In my last portfolio review, I talked about being cautiously optimistic about the global macroeconomy where trade war tensions will eventually calm.
Since then, geopolitical tensions has calmed with the US-China phase one trade deal, the U.S. Federal Reserve cutting rates for the third time this year and greater UK political and Brexit certainty with Prime Minister Boris Johnson’s Conservative Party winning a convincing victory and gained a solid majority in parliament.
We are now seeing an extension of the current economic cycle thanks to the resurgence of growth optimism. What this means is that risk assets like equities are poised to continue its uptrend into 2020 while we might see volatility from potential risk events like Trump’s impeachment return.
In September 2018, I wrote about staying the course in risk assets, and that strategy has worked well.
- Finished building my six month SSB bond ladder from July to December
- Finished building my emergency funds
- Reduced my allocation to individual stocks like Capitaland China Retail Trust
- Continued my StashAway, STI ETF and VWRD monthly allocation strategy
- Added CFA and MBH in my monthly ETF allocation strategy
I will only include ETF portfolio performances in the review as part of my new asset allocation strategy from 2019.
If you’ve read my earlier posts on building a sustainable and long term ETF portfolio, my strategy includes a mix of global and local ETFs.
Balanced Fund at 22% risk level
- +18% (time-weighted)
- 100% VWRD
- 22.7% (time-weighted)
The year-long rally in stocks led by US technology stocks – the iShares U.S. Technology ETF is up 47% YTD and the NASDAQ index topped 9000 for the first time – has once again proved that the bulls are back and recession fears have been shortlived.
Those who have been staying on the sidelines since the H2 2018 market correction and waited for the right time to get into the market – you have missed out on one of the greatest recovery rally of the decade.

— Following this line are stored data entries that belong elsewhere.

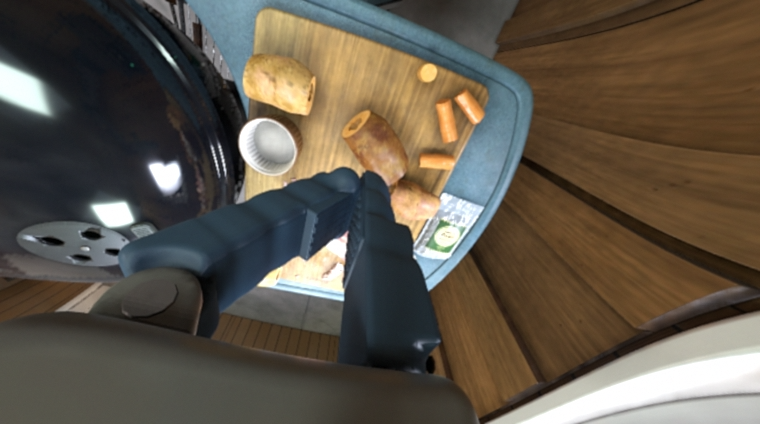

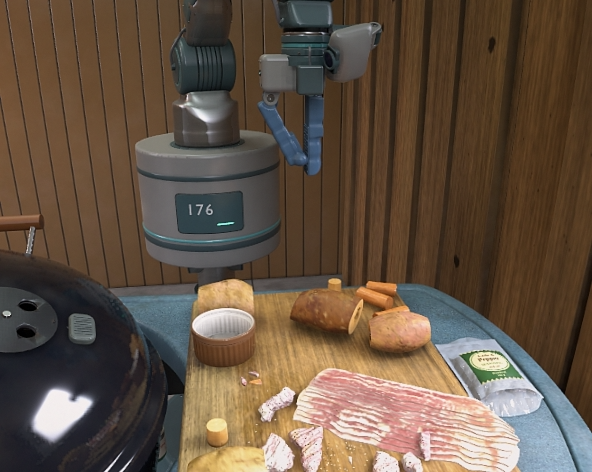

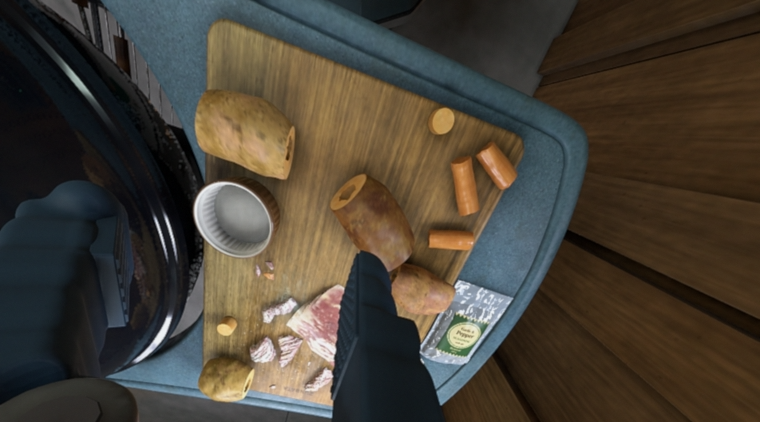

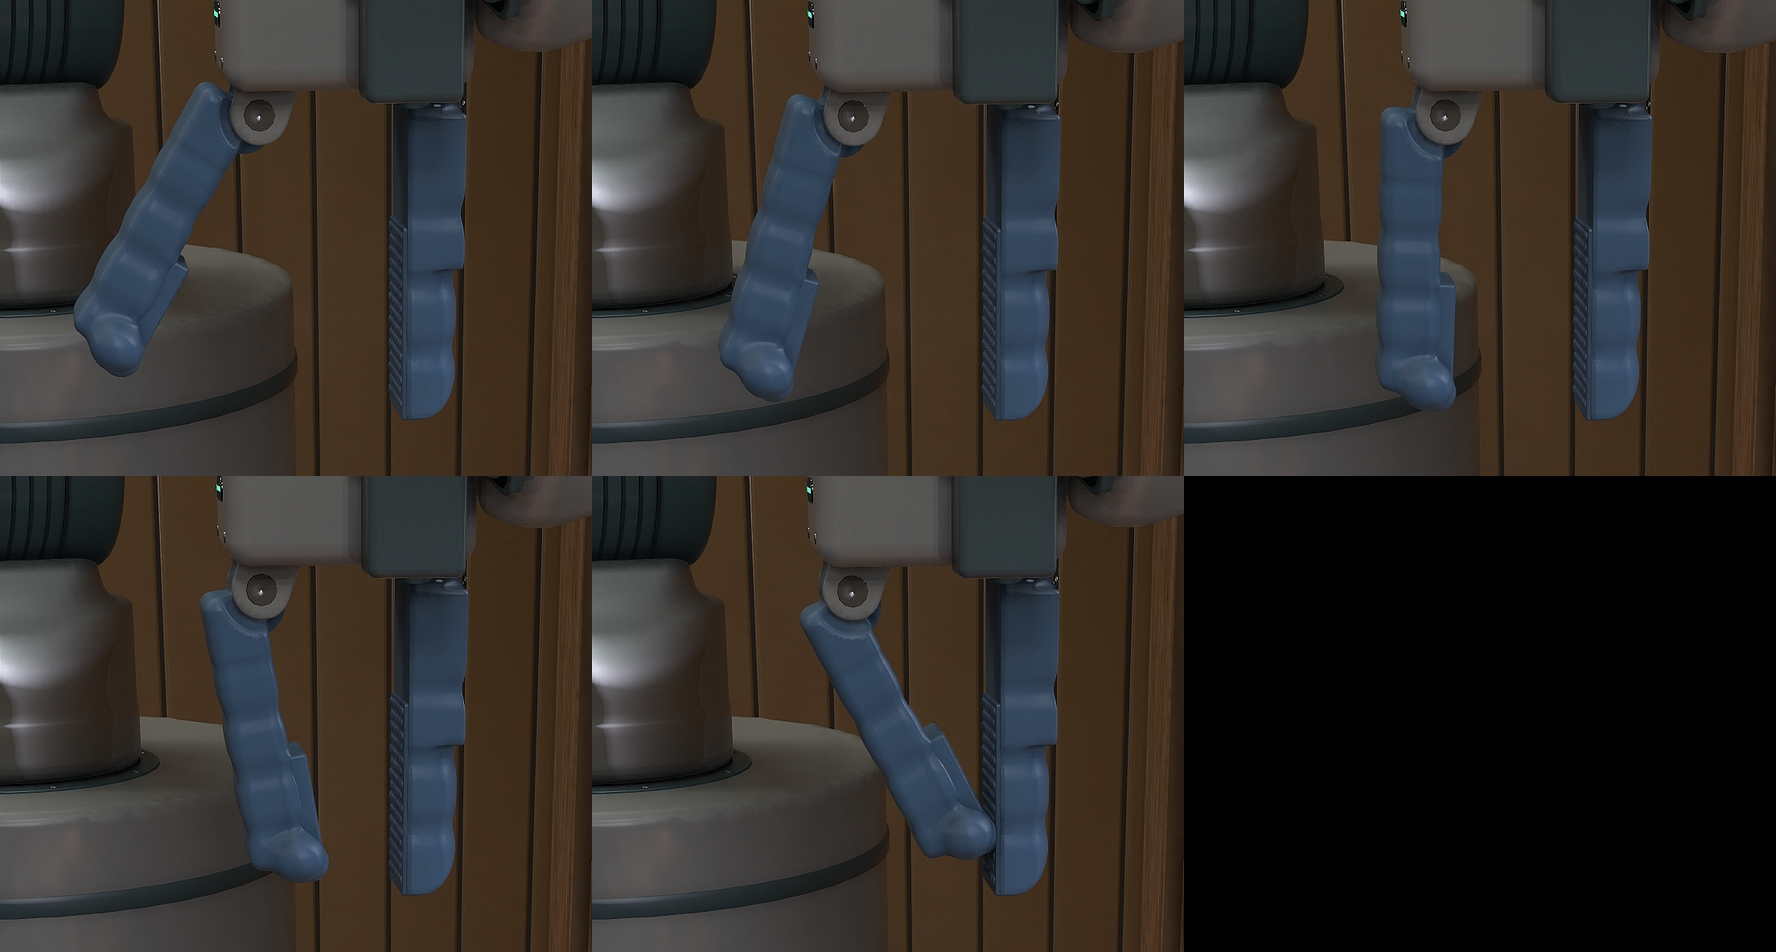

Looking forward to 2020, I personally believe that equities will still remain attractive as an asset class for long-term investing compared to bonds and gold when bond yields remain low. For those who remain fearful and sold early during the 2018 correction, it’s time to relook at your asset allocation and add more defensive assets like REITs, gold and bonds to protect against near-term risks.
Roboadvisors like StashAway can help you keep sane during times of market distress while not missing out on long term returns.
As we approach a new year and a new decade – and I wish everyone a happy new year and thank you very much for reading and supporting betterspider.